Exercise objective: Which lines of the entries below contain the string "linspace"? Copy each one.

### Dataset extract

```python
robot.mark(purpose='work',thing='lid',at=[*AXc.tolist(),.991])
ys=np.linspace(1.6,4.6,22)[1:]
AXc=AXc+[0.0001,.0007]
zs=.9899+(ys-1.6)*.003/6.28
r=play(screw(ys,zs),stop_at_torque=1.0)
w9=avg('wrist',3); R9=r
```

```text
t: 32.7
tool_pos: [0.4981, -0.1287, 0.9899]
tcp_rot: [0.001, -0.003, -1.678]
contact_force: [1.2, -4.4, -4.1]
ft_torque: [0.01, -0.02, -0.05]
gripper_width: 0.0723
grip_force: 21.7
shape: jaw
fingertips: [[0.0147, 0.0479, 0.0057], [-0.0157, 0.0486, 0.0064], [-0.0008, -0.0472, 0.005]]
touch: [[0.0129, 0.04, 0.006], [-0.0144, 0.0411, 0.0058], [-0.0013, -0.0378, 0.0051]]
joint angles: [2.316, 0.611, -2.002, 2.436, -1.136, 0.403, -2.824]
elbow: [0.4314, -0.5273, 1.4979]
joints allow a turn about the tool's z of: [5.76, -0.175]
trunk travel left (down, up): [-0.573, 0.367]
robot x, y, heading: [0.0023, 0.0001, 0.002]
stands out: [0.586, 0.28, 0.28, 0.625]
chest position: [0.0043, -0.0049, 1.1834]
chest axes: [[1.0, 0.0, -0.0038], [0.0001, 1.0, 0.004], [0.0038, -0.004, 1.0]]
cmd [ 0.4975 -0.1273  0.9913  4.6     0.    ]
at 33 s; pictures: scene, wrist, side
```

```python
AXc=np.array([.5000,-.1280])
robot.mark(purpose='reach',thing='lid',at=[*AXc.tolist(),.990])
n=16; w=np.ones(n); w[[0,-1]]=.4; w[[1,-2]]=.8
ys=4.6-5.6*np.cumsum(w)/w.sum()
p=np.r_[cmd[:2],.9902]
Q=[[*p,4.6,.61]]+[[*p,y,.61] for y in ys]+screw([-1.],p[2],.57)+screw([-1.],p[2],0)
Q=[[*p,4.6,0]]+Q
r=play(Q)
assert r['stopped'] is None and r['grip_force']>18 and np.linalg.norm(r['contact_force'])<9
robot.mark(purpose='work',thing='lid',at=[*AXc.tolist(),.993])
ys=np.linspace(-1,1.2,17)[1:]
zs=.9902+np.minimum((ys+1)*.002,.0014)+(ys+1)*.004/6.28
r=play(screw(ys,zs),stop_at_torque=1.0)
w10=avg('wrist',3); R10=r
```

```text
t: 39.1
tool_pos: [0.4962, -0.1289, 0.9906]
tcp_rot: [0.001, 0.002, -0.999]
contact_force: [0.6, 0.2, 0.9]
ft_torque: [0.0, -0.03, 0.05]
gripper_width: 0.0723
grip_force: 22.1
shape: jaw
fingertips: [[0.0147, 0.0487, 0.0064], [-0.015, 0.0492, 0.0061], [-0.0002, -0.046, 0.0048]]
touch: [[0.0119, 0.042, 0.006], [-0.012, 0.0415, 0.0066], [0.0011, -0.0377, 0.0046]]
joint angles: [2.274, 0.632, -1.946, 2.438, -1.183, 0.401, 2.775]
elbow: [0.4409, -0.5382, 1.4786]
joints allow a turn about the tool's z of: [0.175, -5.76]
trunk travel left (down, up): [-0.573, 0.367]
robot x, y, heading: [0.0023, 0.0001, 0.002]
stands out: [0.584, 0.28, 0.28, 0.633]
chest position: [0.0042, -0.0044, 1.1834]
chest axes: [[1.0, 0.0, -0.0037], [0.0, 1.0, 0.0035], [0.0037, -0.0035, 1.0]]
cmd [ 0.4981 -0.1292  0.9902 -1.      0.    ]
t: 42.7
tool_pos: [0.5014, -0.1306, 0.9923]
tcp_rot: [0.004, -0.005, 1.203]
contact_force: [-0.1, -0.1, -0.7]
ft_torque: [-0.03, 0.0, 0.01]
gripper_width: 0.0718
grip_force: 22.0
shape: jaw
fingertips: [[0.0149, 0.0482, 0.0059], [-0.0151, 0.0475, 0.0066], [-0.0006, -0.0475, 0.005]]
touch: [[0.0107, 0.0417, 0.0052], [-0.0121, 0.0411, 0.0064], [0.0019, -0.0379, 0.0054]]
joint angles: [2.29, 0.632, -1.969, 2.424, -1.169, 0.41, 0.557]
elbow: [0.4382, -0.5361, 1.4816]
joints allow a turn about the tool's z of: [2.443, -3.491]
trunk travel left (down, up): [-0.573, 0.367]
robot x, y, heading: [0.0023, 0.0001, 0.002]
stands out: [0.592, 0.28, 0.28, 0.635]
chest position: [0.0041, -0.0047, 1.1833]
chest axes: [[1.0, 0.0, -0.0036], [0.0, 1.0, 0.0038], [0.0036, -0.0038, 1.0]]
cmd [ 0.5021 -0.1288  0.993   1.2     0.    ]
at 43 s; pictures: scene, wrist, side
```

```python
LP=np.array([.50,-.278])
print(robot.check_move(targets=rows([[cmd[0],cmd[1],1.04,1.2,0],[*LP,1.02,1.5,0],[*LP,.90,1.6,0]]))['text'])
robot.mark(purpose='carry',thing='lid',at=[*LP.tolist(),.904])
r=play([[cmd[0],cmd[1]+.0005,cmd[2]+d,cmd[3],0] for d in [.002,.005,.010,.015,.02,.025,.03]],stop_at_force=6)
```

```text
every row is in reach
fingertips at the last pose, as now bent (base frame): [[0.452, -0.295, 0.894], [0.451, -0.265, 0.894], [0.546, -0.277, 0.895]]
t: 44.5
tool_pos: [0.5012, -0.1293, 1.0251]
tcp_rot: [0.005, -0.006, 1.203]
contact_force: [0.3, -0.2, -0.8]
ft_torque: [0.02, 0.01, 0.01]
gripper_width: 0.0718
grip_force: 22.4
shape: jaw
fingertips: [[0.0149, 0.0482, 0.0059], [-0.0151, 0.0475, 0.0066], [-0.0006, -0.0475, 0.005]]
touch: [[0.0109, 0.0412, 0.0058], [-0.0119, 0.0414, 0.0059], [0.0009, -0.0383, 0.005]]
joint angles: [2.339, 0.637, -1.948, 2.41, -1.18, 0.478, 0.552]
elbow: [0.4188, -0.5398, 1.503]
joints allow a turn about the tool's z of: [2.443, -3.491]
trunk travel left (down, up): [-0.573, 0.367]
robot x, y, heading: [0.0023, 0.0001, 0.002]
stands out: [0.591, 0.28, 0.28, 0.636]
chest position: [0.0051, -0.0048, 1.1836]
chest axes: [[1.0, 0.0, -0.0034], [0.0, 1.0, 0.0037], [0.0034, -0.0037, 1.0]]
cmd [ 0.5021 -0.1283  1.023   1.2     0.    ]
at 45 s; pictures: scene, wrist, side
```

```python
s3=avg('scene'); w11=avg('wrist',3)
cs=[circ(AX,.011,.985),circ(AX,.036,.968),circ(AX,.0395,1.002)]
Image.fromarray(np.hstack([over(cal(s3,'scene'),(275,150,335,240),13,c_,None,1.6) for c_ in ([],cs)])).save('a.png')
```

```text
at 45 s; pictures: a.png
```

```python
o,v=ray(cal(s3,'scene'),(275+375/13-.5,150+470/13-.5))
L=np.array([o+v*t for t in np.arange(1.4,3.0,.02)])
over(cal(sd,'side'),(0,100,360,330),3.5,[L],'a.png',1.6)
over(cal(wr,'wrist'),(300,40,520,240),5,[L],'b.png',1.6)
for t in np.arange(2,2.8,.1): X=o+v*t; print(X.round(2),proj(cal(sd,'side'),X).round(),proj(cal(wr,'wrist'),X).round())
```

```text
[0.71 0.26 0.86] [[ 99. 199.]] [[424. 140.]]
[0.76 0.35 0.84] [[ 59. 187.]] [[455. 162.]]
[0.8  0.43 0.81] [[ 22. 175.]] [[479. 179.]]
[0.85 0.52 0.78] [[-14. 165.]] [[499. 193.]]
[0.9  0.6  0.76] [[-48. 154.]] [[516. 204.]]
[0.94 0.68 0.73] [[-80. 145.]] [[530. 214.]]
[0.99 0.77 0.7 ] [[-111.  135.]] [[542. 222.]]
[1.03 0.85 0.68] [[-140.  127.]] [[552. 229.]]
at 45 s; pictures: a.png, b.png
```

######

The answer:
ys=np.linspace(1.6,4.6,22)[1:]
ys=np.linspace(-1,1.2,17)[1:]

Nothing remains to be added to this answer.